Article from 'THE AUTOCAR' discussing the fuel question, including petrol statistics, production methods, and potential alternatives.

Identifier  ExFiles\Box 32\1\  Scan023
Date  25th October 1913
  
THE AUTOCAR, October 25th, 1913.

The Fuel Question.

Some Criticisms on the Presidential Address to the Institution of Automobile Engineers. By W. R.{Sir Henry Royce} Ormandy, D.Sc.

IT has become a settled custom for the presidential address of a learned society to deal with the broad aspects of whatever subject is under discussion, and as the presidents of such societies are, for the most part, men of general culture and broad learning, the general public looks forward to these addresses as offering some firm foothold amidst the quaking morass of unreliable information which the well-intentioned, but often technically ignorant, daily or weekly press serves out to them.

It is true that the president's address is uttered under conditions which do not admit of immediate reply, but there is ample precedent for submitting such addresses to critical investigation as soon as they have been put into the hands of the public as published documents. No better support of this contention is required than a reference to the voluminous, and one might almost say acrimonious, correspondence and debate which is taking place upon the presidential address of Sir Oliver Lodge to the British Association.

As a member of the Institution of Automobile Engineers I claim an additional right to discuss the subject matter of the president's address, fearing lest the opinions expressed in the address and the arguments leading up to these opinions might be taken as representing the views of the Institution as a whole.

Contradictory Statistics.

The address starts with a collection of statistics, obviously from a number of sources, dealing with the world's production of raw material and the world's requirements for petrol.
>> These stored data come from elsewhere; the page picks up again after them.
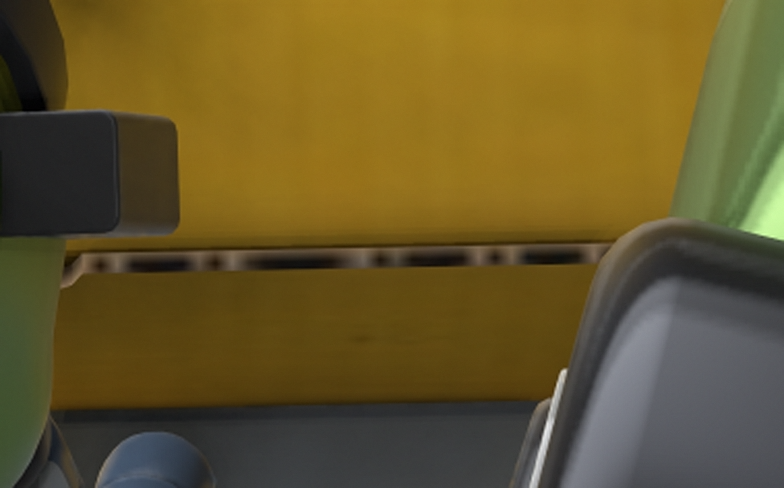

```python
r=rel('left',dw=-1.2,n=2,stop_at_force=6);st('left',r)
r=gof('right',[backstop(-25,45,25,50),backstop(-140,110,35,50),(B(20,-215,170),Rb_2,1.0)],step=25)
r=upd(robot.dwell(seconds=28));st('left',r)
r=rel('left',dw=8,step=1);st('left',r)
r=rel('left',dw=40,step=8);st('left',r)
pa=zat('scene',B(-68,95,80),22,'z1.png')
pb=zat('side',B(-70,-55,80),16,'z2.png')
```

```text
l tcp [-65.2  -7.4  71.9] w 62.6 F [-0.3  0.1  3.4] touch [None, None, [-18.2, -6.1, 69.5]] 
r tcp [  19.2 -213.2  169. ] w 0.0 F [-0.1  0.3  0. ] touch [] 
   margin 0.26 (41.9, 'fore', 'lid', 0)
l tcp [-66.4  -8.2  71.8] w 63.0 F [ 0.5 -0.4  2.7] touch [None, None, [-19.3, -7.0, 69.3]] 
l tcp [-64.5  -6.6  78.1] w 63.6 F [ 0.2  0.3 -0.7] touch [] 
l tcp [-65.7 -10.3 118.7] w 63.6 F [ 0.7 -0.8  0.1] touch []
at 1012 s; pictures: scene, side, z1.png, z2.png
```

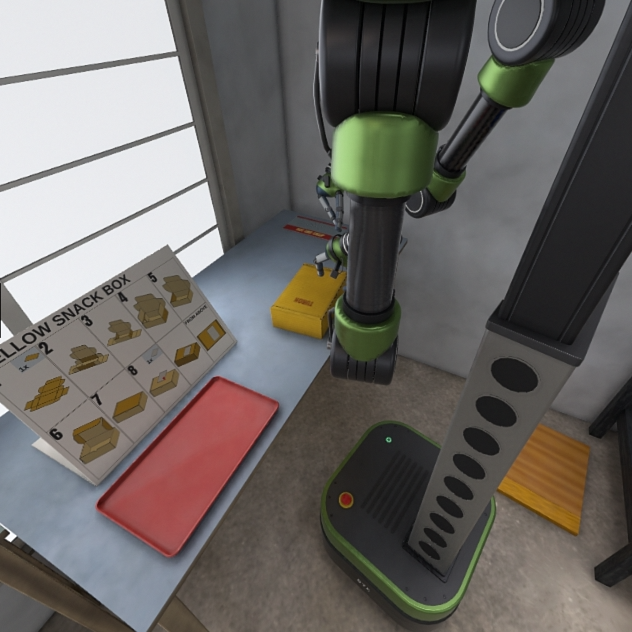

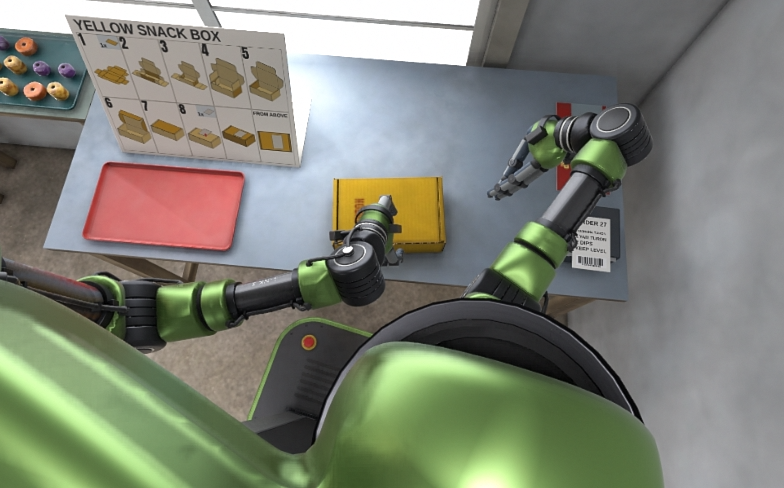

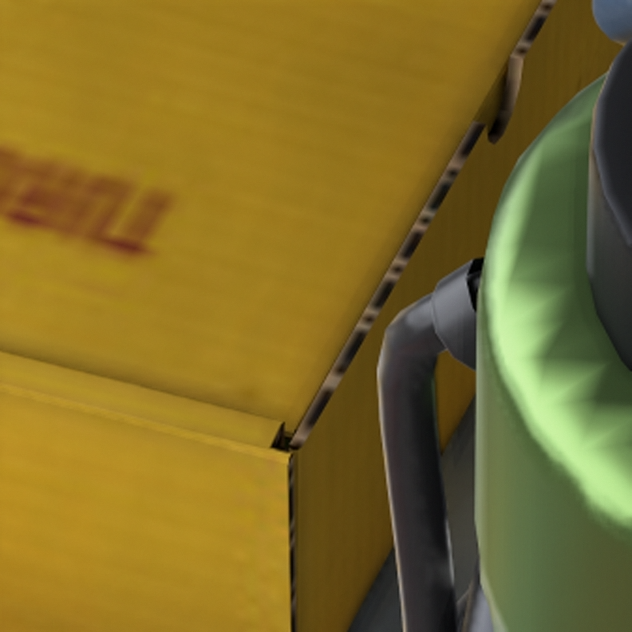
On page 4 it is stated that "of this amount (47,000,000 metric tons of raw oil) it is estimated that about 10% is refined into petrol." A little further on an estimate by Prof. Magruder is cited wherein the total annual supply of gasolene in America is given as 1,500,000,000 gallons. Assuming that the average gravity of petrol is .75, the first estimate gives a world's production of 1,300,000,000 gallons per annum, that is, considerably less than the second estimate gives as the American production alone. An examination of the figures cited merely endorses the opinion which I expressed in a recent article in these pages, that the whole subject of the statistics of petrol production requires revision and study. All attempts to arrive at a probable petrol consumption of the average motor car engine based on an assumption of full load output are bound to lead to figures which convey little meaning. The facts are, that for a large percentage of their running life motor car engines run vastly below their full rated capacity. We expect a modern 16 h.p. car to run at least twenty miles to the gallon, which, on a basis of .75 pint per b.h.p. hour, points to an exertion of only 10 h.p. On the other hand, a large number of heavy private cars (limousines and the like) not only develop a higher proportional power but they are on the average probably more frequently employed than the smaller cars of which such numbers are owned by those who chiefly employ them for week-end service, and whose petrol consumption is probably in the neighbourhood of 200 to 300 gallons per annum.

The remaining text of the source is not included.